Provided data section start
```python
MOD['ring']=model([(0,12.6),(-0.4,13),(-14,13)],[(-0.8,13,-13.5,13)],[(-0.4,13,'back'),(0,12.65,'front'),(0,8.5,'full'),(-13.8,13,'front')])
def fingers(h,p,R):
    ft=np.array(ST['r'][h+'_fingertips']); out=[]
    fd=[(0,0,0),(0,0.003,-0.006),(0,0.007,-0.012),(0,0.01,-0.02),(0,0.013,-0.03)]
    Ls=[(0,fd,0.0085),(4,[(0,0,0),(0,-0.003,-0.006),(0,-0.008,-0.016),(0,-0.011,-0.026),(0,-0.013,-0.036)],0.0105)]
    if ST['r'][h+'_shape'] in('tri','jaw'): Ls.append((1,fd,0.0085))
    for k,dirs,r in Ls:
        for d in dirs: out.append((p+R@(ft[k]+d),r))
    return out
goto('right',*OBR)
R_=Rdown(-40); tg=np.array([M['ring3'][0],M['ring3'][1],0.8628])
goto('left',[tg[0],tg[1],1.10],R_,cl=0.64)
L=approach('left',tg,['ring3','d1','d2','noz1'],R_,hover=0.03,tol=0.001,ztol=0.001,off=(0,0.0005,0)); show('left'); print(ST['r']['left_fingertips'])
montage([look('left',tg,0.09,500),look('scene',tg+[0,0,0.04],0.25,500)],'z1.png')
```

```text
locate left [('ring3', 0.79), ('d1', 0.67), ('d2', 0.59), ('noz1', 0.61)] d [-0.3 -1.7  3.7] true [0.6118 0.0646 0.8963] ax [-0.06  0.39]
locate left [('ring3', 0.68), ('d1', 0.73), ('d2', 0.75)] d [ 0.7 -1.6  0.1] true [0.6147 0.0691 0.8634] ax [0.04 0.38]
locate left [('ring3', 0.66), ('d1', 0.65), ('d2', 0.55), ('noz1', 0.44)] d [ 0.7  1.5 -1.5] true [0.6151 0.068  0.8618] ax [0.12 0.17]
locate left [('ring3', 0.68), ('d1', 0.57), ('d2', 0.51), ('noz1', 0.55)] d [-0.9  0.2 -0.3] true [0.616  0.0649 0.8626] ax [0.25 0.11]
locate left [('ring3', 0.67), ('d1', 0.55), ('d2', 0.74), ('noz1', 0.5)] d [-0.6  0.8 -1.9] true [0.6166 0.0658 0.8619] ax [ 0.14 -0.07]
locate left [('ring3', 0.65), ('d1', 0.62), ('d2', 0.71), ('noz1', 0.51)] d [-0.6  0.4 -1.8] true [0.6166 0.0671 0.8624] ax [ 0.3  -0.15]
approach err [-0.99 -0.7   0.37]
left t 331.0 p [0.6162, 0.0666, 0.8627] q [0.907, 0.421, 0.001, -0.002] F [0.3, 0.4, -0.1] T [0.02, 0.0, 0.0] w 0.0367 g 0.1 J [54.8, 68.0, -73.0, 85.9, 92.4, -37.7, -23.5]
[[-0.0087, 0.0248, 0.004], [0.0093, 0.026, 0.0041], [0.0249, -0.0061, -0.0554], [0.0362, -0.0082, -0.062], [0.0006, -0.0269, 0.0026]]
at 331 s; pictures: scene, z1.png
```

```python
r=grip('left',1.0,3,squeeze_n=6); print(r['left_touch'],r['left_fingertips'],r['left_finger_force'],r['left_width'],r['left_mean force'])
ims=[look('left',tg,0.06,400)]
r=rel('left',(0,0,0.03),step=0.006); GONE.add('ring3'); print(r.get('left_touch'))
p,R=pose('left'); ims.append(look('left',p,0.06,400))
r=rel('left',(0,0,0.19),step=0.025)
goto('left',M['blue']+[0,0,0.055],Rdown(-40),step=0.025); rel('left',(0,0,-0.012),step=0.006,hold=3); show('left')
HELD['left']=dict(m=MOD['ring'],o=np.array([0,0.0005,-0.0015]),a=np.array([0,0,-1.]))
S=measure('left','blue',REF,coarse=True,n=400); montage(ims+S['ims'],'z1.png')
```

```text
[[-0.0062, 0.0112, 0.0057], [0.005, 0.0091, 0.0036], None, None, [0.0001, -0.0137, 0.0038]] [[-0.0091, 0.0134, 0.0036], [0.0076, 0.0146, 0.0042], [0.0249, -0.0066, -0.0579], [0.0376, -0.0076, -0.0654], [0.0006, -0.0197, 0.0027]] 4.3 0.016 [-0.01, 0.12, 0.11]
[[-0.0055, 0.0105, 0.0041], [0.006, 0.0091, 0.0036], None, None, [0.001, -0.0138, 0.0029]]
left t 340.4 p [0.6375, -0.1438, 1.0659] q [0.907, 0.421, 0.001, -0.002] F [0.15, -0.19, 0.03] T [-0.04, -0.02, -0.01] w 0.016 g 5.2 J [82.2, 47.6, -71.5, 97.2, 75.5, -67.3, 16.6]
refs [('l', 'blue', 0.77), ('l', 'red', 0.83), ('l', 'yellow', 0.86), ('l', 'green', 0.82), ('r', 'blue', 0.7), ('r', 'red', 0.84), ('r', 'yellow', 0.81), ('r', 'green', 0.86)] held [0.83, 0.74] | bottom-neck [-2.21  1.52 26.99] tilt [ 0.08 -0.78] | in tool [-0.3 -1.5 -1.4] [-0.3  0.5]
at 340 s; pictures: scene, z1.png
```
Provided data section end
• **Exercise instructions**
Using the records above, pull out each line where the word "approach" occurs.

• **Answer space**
L=approach('left',tg,['ring3','d1','d2','noz1'],R_,hover=0.03,tol=0.001,ztol=0.001,off=(0,0.0005,0)); show('left'); print(ST['r']['left_fingertips'])
approach err [-0.99 -0.7   0.37]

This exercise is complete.